Fiche technique
Film américain
Date de sortie : 4 juillet 2012
Genre : histoires sans lien
Durée : 1h51
Scénario : Woody Allen
Photographie : Darius Khondji
Avec Woody Allen (Jerry), Penélope Cruz (Anna), Alec Baldwin (John), Judy Davis (Phyllis), Roberto Benigni (Leopoldo), Ellen Page (Monica)…
Synopsis : To Rome with Love nous fait partir à la découverte de la ville éternelle à travers différentes histoires de personnages, de simples résidents ou de visiteurs pour l’été, mêlant romances, aventures et quiproquos. (allocine)
Mon avis : Quand le mélange ne prend pas
À entendre Woody Allen, le financement de To Rome with love provient de collectivités locales et d’abattements fiscaux. En voyant les affreuses scènes d’introduction et de conclusion, on se demande si ce mode de promotion touristique est vraiment pertinent. En creusant un peu le sujet, on découvre que notre bon vieux Woody a voulu élaborer une intrigue autour du Decameron de Boccace. Le résultat laisse tout de même perplexe, surtout si on le compare à l’adaptation qu’en avait faite Pier Paolo Pasolini au début des années 1970. Ce nouvel opus allenien semble bien pâle face à l’œuvre sensuelle et décadente du réalisateur italien. On se demande alors ce qu’a voulu signifier Allen avec un film sympathique au premier abord mais vite lassant.

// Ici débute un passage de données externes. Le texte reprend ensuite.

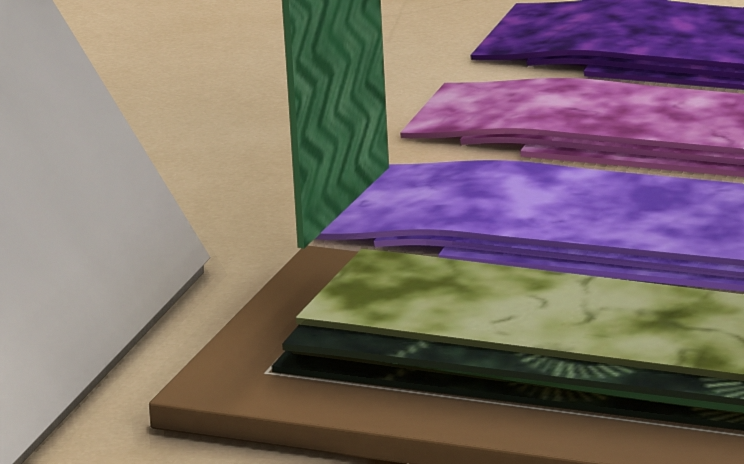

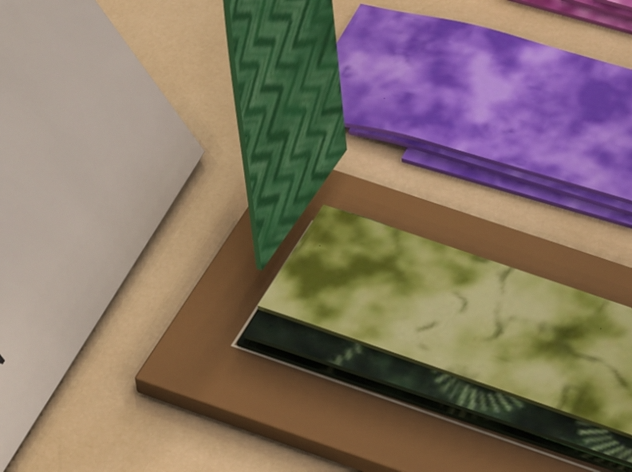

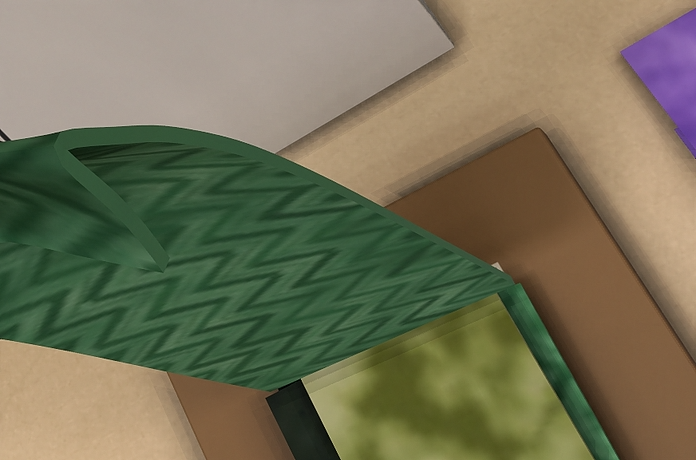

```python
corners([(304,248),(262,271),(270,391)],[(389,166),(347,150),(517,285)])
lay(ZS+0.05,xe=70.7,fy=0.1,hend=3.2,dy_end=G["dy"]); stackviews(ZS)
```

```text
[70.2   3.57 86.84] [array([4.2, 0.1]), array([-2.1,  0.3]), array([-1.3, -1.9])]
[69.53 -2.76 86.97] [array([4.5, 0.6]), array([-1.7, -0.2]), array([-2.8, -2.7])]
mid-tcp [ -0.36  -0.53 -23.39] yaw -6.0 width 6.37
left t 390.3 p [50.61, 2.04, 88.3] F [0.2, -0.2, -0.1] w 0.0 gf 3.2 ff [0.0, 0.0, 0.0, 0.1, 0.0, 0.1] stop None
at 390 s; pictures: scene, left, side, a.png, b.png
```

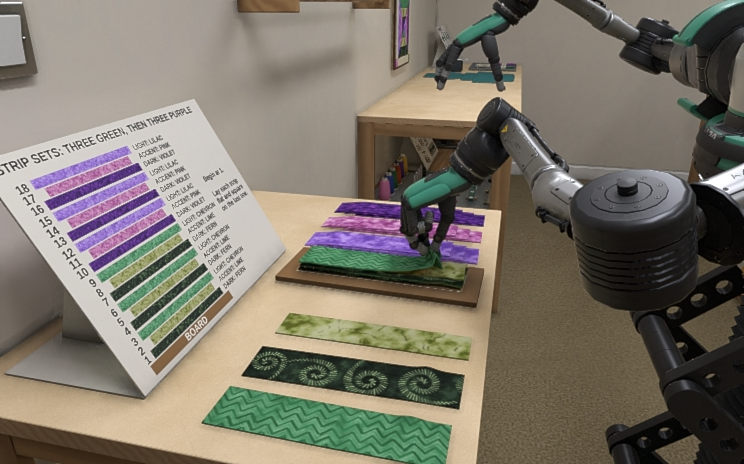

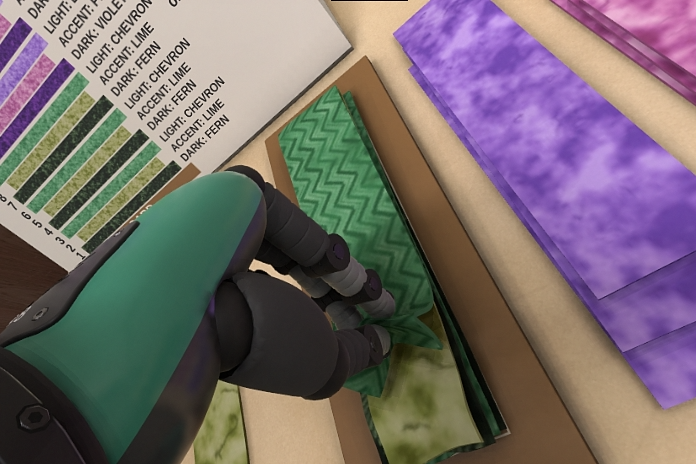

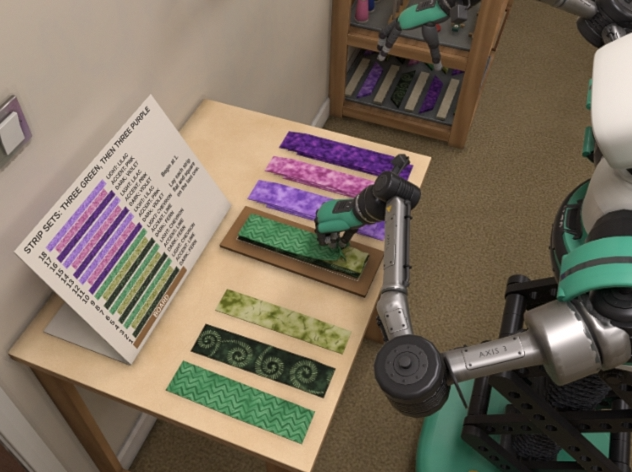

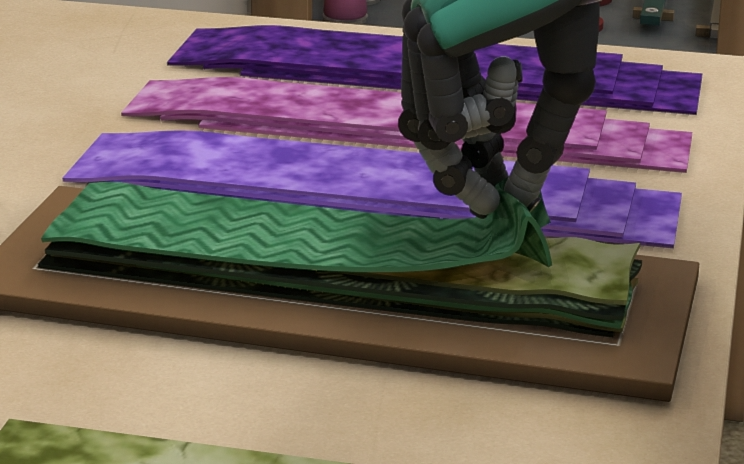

Une touriste américaine à Rome cherche la Fontaine de Trevi et demande son chemin à un jeune italien. Ils passent finalement la journée ensemble et se trouvent de nombreux points communs. Leur romance d’un jour semble d’ailleurs plus sérieuse qu’elle n’en avait l’air. Pendant ce temps, un architecte boit un verre sur une terrasse avec son épouse et des amis qui veulent visiter la ville. Lui préfère retourner seul au Trastevere, le quartier où il habitait quand il était étudiant. En cherchant son ancienne maison, il rencontre un jeune architecte qui le reconnaît et lui propose de l'accompagner, puis de boire un verre chez lui avec sa compagne. Celle-ci propose à son compagnon d'accueillir chez eux sa meilleure amie, qui vient de rompre avec son copain.
Le début de To Rome with love est assez bon. Rythmé, drôle, plein de charme, on se dit qu'on a retrouvé le malicieux Woody Allen d'antan. La photographie de Darius Khondji met en valeur les décors romains, qui n'ont de toute façon pas besoin de grand chose pour éveiller en nous des émotions. Les répliques fusent, souvent avec brio, et on se surprend à rire de très bon cœur devant quelques-uns des savoureux personnages que nous a concocté le réalisateur.

Sans compter un casting équilibré qui ménage acteurs locaux (les charmants Riccardo Scamarcio et Ornella Muti pour des rôles certes anecdotiques mais savoureux) et stars américaines (le duo Jesse Eisenberg - Ellen Page fonctionne assez bien). Et puis, malgré une bande originale complètement ratée, un film qui emploie l’excellente Judy Davis ne peut pas être foncièrement mauvais. Malheureusement au bout d'un certain moment la mécanique de To Rome with love se grippe. Les histoires tournent sur elles-même, les blagues se répètent.
Prenons le cas du segment consacré à Roberto Benigni : l'idée est bonne de pointer du doigt la télé réalité et ses célébrités factices mais le propos en reste là. Woody Allen fait tout de même bien de mettre une pincée d'absurde dans son humour avec par exemple ce chanteur d'opéra sous la douche qui rappelle les Marx Brothers. Il a également la bonne idée d'utiliser Alec Baldwin dans un rôle poétique qui rappelle certains des plus beaux films de Woody Allen. Seulement toutes ces idées restent à l'état de projet et finissent par laisser un goût d'inachevé. On ressort de To Rome with love un peu déçu même si la petite musique d’Allen arrive encore un peu à nous charmer.